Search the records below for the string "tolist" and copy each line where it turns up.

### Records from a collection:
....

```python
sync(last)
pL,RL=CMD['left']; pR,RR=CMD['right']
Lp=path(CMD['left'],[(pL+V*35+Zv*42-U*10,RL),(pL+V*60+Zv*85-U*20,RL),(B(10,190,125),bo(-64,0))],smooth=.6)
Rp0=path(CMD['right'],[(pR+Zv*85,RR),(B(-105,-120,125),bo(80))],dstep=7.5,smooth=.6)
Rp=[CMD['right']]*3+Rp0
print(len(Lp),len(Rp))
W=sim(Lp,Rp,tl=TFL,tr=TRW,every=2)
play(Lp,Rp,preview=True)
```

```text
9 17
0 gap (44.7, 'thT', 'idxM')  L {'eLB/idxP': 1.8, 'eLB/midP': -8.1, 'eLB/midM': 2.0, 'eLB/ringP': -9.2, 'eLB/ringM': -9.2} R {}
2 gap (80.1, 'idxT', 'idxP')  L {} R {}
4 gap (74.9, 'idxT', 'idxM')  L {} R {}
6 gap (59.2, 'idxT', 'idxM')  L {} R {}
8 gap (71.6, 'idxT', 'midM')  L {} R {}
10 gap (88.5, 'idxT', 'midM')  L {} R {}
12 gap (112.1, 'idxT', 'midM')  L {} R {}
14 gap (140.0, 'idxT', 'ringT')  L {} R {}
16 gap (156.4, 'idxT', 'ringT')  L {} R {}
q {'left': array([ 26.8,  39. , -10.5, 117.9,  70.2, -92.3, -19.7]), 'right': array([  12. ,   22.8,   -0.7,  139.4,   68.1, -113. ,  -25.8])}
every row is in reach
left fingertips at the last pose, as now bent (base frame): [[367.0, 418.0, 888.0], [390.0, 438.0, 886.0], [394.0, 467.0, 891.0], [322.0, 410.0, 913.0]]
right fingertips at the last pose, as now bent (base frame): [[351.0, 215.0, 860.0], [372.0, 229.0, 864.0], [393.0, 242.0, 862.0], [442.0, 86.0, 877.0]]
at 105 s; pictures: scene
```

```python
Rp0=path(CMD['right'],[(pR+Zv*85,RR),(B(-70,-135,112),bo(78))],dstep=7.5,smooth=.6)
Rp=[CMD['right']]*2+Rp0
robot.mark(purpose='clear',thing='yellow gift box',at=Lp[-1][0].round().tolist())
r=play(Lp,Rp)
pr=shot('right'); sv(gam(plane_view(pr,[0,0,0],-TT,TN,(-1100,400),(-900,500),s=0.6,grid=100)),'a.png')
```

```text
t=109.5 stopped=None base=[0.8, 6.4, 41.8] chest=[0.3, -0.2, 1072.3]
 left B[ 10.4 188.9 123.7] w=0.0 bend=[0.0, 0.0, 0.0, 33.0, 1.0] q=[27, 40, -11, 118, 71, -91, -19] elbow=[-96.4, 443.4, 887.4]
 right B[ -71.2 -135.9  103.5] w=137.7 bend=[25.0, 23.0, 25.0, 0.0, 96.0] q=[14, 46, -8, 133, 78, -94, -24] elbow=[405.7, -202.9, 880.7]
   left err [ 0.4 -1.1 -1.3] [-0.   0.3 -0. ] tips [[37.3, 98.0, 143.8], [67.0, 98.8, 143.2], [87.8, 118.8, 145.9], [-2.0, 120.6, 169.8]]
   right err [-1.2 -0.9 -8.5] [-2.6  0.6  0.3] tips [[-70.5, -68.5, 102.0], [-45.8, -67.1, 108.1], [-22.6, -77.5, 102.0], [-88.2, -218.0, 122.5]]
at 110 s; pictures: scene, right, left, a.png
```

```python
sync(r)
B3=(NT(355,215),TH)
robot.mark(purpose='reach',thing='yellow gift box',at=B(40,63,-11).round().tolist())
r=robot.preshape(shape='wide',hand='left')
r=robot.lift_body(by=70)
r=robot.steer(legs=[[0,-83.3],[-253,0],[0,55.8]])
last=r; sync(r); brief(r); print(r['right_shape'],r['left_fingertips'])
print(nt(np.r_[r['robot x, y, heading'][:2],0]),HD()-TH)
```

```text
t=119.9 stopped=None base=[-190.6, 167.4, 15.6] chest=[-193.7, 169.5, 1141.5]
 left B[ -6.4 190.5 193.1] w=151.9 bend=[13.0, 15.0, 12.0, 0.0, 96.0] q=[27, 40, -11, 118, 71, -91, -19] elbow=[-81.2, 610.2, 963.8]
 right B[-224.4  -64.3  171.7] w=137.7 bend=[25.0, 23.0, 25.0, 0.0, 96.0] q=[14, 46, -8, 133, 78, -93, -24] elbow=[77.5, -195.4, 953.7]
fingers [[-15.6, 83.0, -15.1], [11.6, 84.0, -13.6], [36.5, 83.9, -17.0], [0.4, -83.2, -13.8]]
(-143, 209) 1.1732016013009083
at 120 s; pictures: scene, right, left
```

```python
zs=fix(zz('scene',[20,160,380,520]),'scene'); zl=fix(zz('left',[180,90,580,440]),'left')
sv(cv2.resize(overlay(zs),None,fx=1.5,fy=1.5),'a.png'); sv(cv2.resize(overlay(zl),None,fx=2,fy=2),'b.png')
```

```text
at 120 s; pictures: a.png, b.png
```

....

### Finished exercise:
robot.mark(purpose='clear',thing='yellow gift box',at=Lp[-1][0].round().tolist())
robot.mark(purpose='reach',thing='yellow gift box',at=B(40,63,-11).round().tolist())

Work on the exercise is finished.